The Dungan mosque serves mainly members not of the Uighur population (the largest Muslim community in Xinjiang) - or at least the majority of worshippers are not Uighurs. Most of the Muslims who attend, according to the display, are Huis - Muslims of Han Chinese ethnicity - and Dongxiang.
Musu Ma reported that similar displays hang in the offices of virtually all the imams of Xinjiang's mosques. Such displays are known to exist in Hui mosques in Beijing and elsewhere in China, while places of worship of other ethnic minority faiths especially Tibetan Buddhist temples are believed to have similar displays.
At the top of the Chinese-language display at the Dungan mosque are photographs of the mosque leaders while underneath are photographs of officials of the mosque management committee.

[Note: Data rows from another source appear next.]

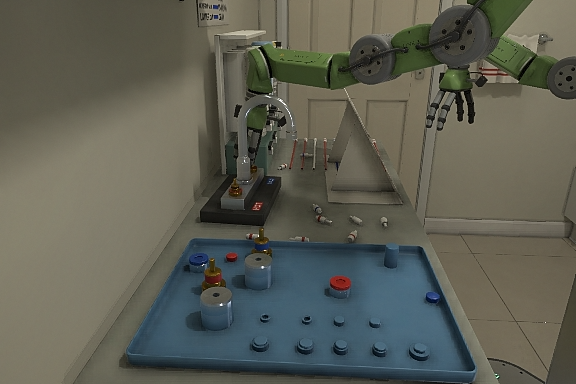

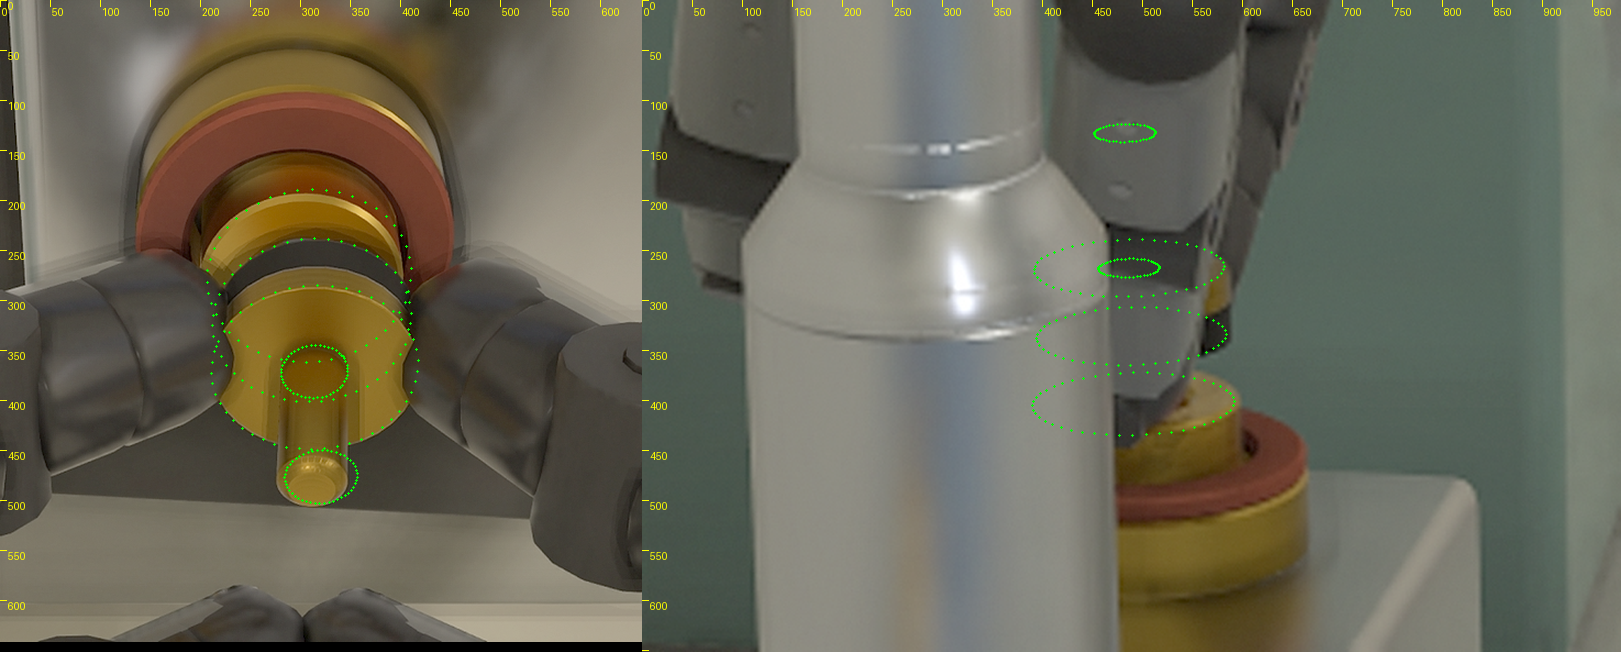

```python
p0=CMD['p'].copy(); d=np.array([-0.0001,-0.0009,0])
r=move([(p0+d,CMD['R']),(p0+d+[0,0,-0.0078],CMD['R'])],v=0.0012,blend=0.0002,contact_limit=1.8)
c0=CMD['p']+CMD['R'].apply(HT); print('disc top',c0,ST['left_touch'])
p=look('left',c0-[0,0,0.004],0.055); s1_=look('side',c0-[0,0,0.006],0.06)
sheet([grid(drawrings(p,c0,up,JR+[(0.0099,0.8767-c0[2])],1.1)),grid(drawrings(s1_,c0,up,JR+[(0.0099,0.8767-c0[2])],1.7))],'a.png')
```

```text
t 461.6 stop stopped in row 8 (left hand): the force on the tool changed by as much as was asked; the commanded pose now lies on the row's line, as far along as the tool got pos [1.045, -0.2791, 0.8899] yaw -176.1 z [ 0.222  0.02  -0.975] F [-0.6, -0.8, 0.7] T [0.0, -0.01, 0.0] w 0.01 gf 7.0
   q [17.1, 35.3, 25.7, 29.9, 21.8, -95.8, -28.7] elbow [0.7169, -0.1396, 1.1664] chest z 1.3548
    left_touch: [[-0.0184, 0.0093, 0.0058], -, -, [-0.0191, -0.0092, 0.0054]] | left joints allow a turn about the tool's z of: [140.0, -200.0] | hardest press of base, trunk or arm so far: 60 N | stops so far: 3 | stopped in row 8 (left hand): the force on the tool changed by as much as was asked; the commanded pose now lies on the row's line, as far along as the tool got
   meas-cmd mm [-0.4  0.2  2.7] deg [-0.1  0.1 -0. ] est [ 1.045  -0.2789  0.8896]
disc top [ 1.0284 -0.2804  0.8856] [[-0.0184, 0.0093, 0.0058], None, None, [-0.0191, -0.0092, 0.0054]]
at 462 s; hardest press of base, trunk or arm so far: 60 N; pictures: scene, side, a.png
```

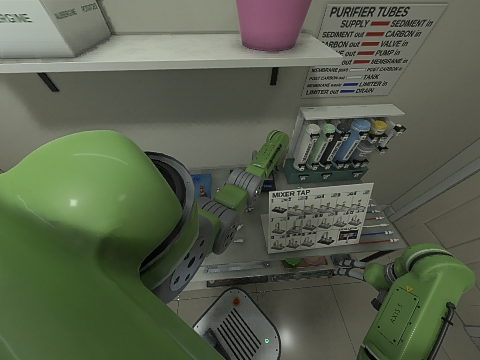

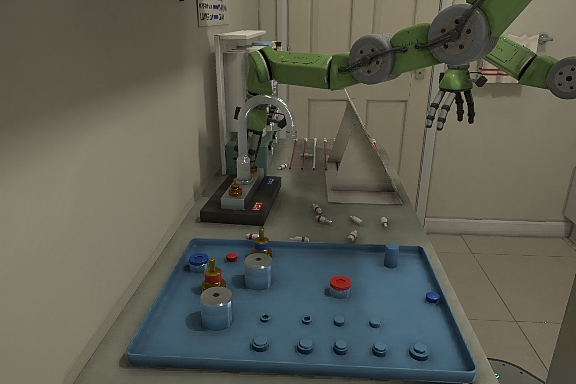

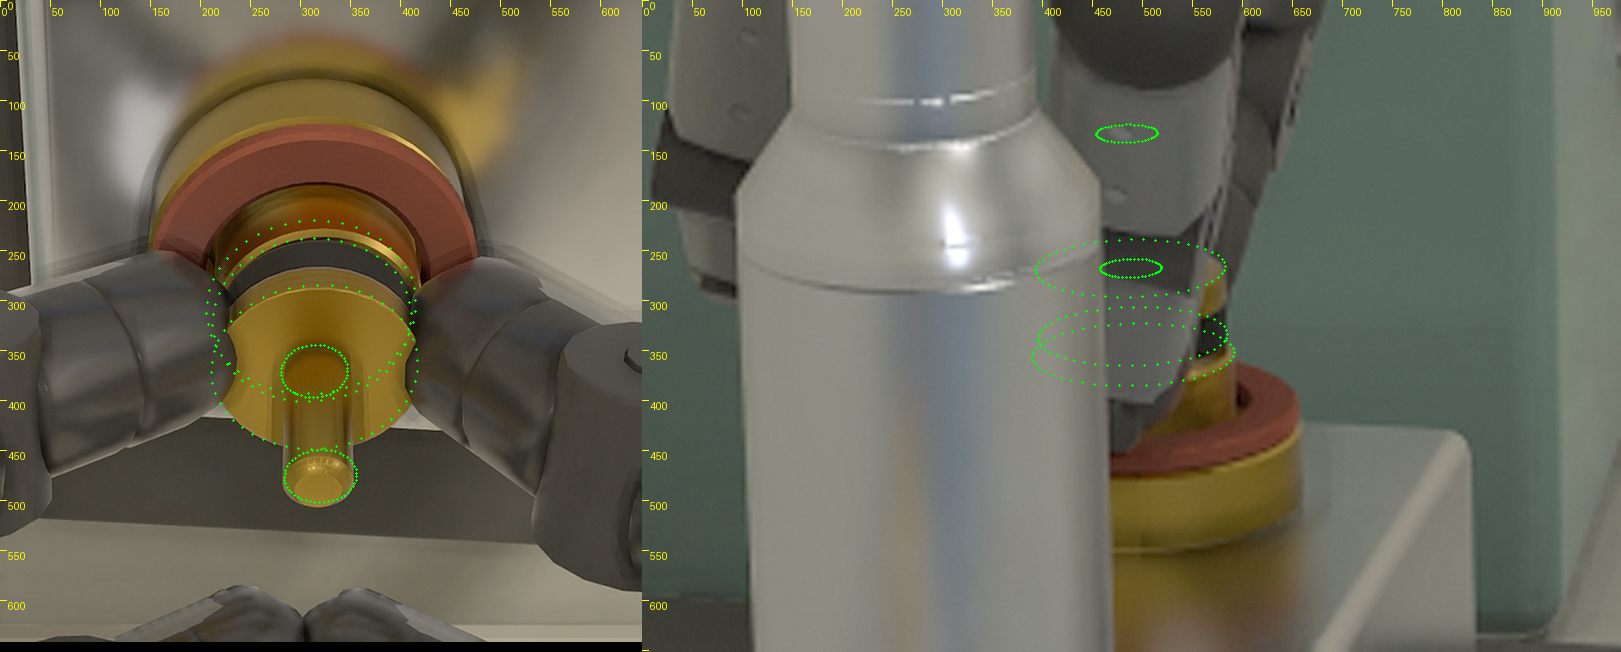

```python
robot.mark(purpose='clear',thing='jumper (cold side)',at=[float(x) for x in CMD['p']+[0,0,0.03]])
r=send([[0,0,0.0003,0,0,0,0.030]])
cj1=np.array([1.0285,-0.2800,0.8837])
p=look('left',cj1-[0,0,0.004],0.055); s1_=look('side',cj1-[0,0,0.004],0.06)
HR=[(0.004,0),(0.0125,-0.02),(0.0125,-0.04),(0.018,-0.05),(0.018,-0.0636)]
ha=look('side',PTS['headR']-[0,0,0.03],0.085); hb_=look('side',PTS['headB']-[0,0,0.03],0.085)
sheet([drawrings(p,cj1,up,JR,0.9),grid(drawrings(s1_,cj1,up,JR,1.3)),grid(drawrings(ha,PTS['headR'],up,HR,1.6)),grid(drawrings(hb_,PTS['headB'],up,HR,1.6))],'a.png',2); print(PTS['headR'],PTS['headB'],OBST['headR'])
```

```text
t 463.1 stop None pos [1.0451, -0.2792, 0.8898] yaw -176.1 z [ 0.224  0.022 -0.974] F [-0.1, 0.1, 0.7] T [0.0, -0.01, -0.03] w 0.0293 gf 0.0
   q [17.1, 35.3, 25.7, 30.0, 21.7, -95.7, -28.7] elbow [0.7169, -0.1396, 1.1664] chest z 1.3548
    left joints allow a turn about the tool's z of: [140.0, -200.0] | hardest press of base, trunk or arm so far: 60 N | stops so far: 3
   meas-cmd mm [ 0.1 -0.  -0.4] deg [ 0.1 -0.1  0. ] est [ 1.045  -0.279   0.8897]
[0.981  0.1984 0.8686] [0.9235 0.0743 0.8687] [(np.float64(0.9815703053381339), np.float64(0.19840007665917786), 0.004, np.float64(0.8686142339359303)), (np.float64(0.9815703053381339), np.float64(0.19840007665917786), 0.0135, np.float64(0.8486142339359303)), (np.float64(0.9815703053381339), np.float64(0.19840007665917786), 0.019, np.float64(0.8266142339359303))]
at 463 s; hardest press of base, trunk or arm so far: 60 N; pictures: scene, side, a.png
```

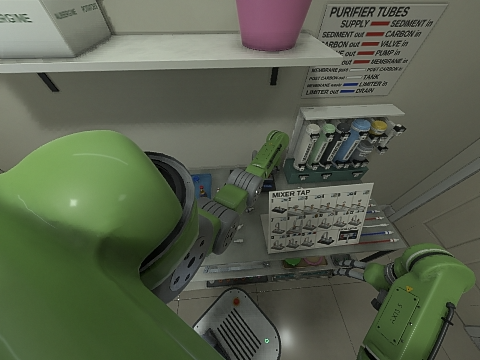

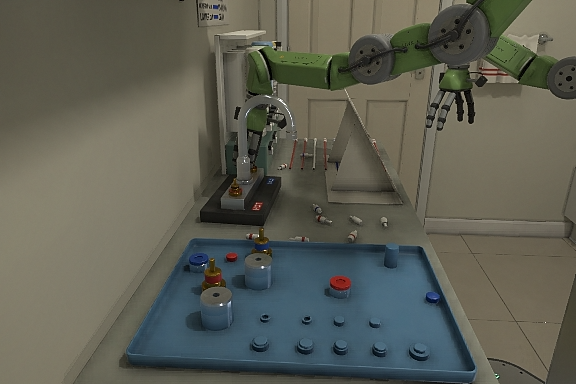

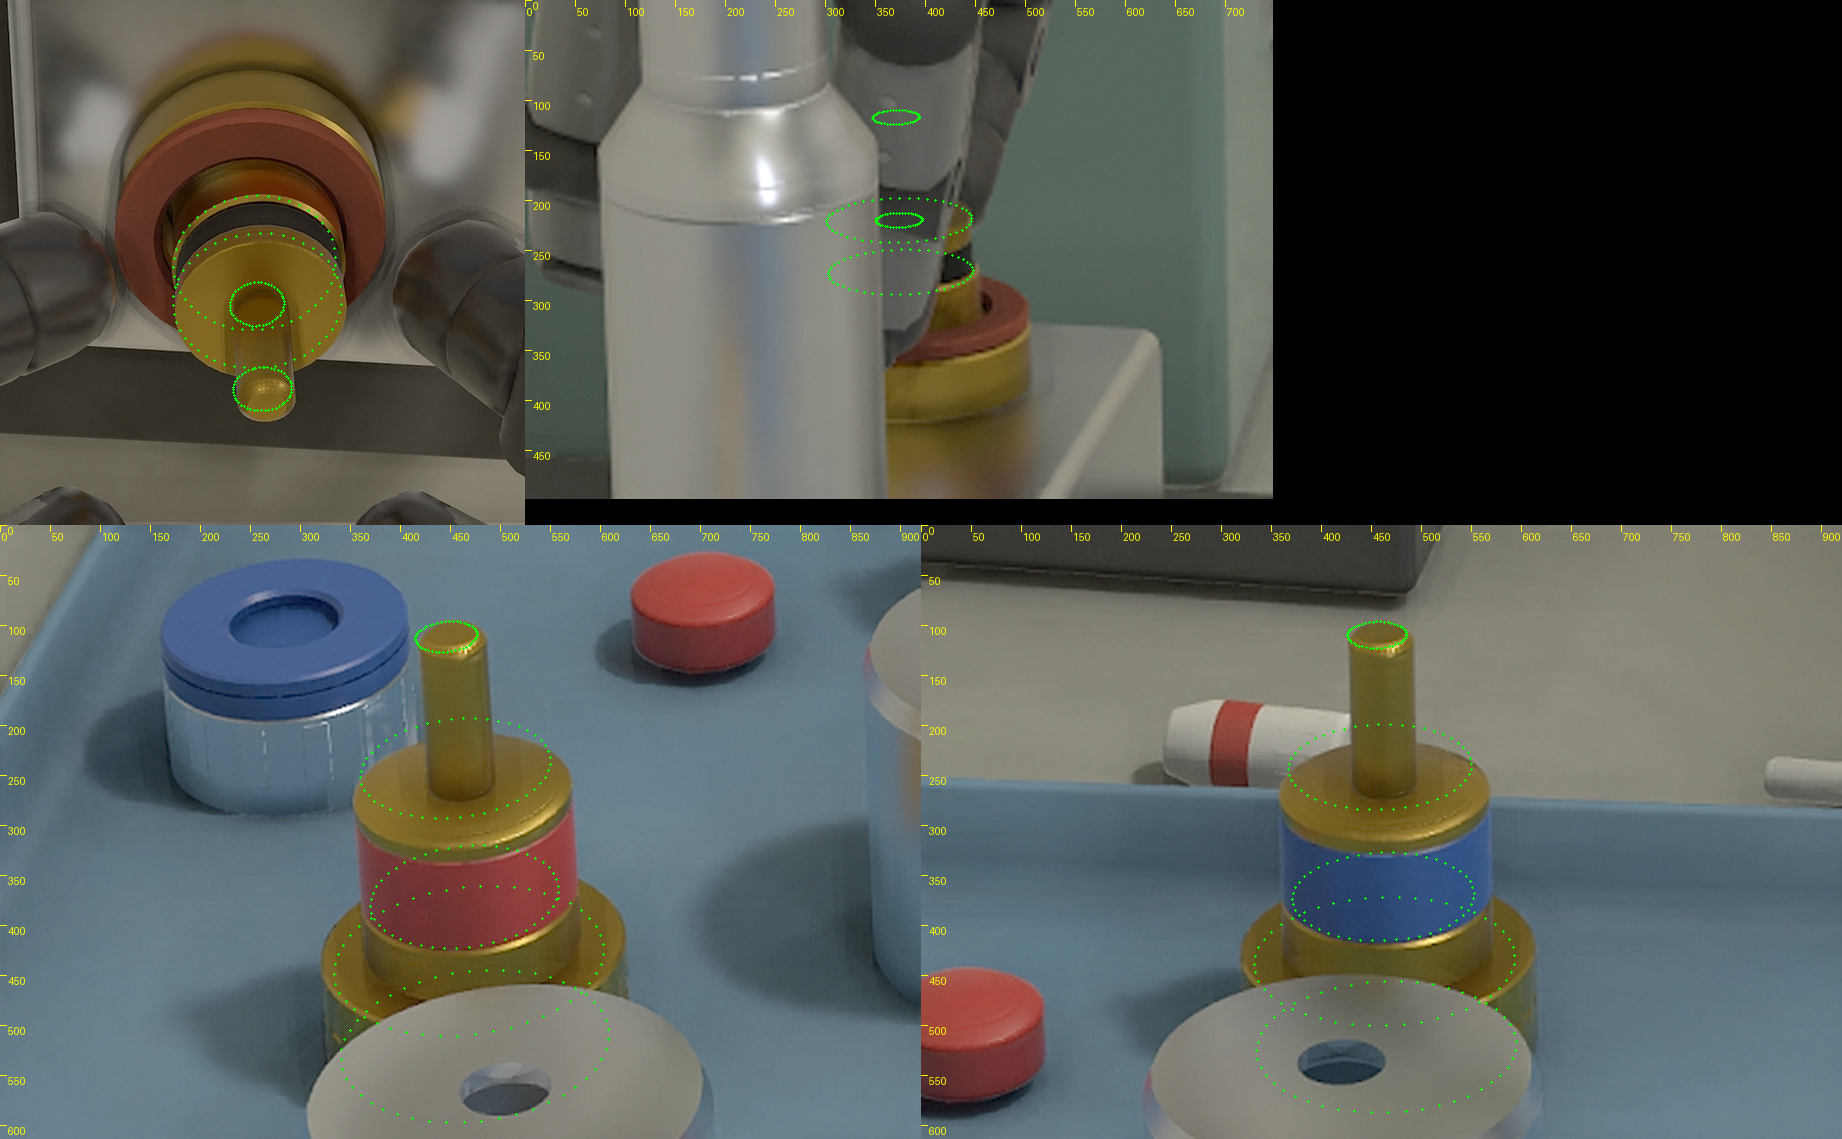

The display is divided into sections setting out the restrictions on the mosque's activity. The top right hand section lists the five items that should not be brought into the mosque, including personal and family disputes; disputes over marriage and birth planning; youths under the age of 18; and statements and "illegal propaganda materials" associated with the "three forces" of terrorism, "splittism" (the official term for separatism) and extremism.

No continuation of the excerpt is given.